Letters to the Magazine
- Dear Falstaff Magazine,
- Don't you people get any mail? These so called letters haven't
been updated since the last century, have they?
I bet you made them all up as well, didn't you? I certainly
don't believe this Alexander Pope character really exists...
- Disgusted
- The Internet, Slough.
- Um, yeah, you've rumbled us. Oh well, go read the blogs if you want something a bit more, um, current.
- Dear Falstaff Magazine,
- Was I reading the creative writing magazine or The Wangarota
Bush Telegraph last issue?
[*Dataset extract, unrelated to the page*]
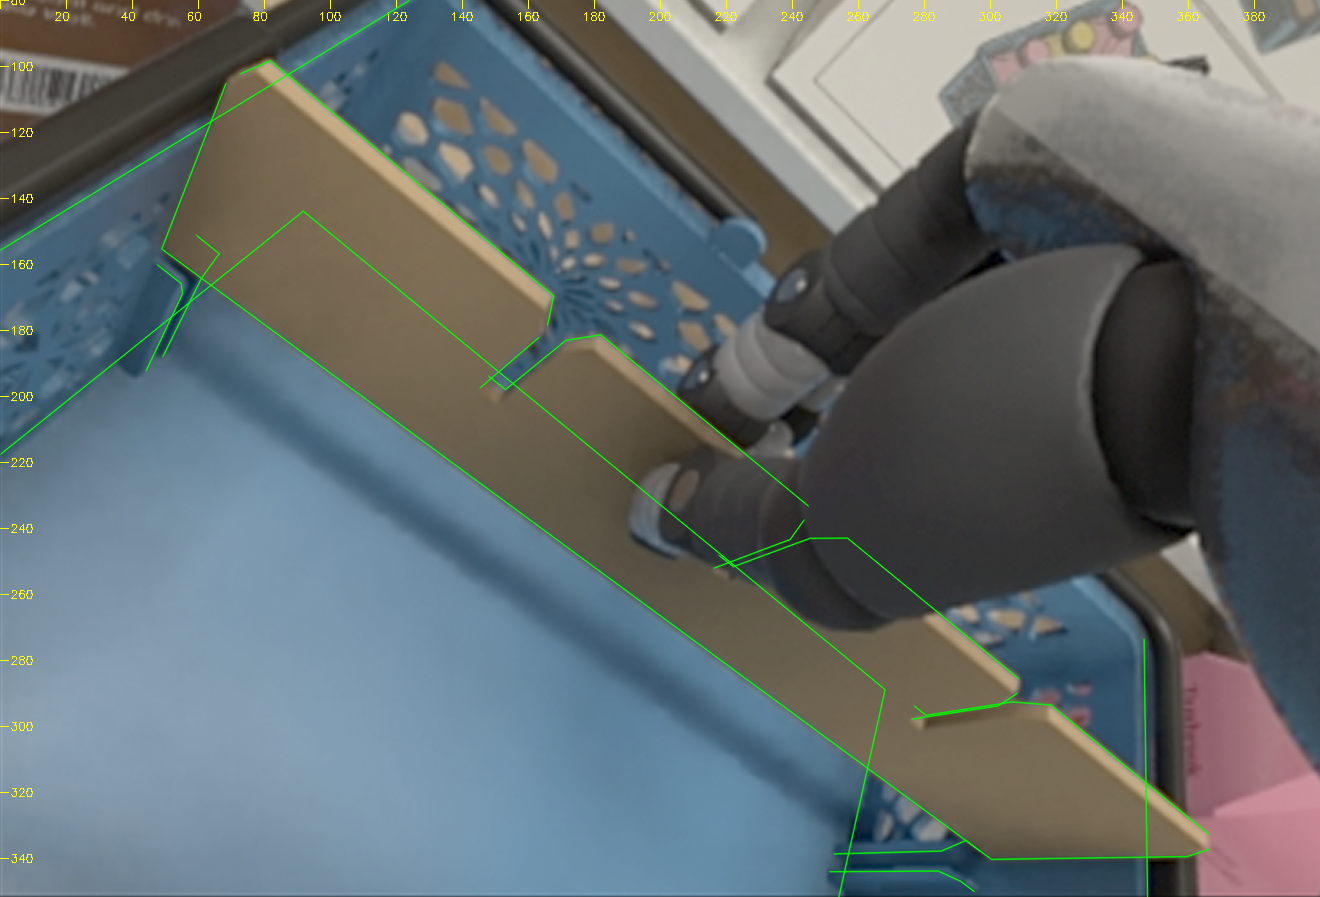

What was with the cover? I've been
an English student for three years but have yet to have come
across a kangaroo in literature.
- A 3rd Year.
- What about Roo in 'Winnie the Pooh'?
- Dear Falstaff Magazine,
- This Dr. Hunt. I've never met him. Who does he think he is?
Swift? Smug bastard.
- Yours,
- Alexander Pope.
- Dear Falstaff Magazine,
- So the magazine has its knockers. But that's what you should
expect from non-creative garbage. The very existence of a
magazine allowing the creative impulse free range in an otherwise
lethargic and apathetic department is not to be sneered at.
Someone the other day said to me that she thought it 'was
all a bit sad'. I told her she needed to grow up and drop
the school mentality that designates any kind of enthusiasm
to the bin. Or I would have done if she hadn't been so good-looking.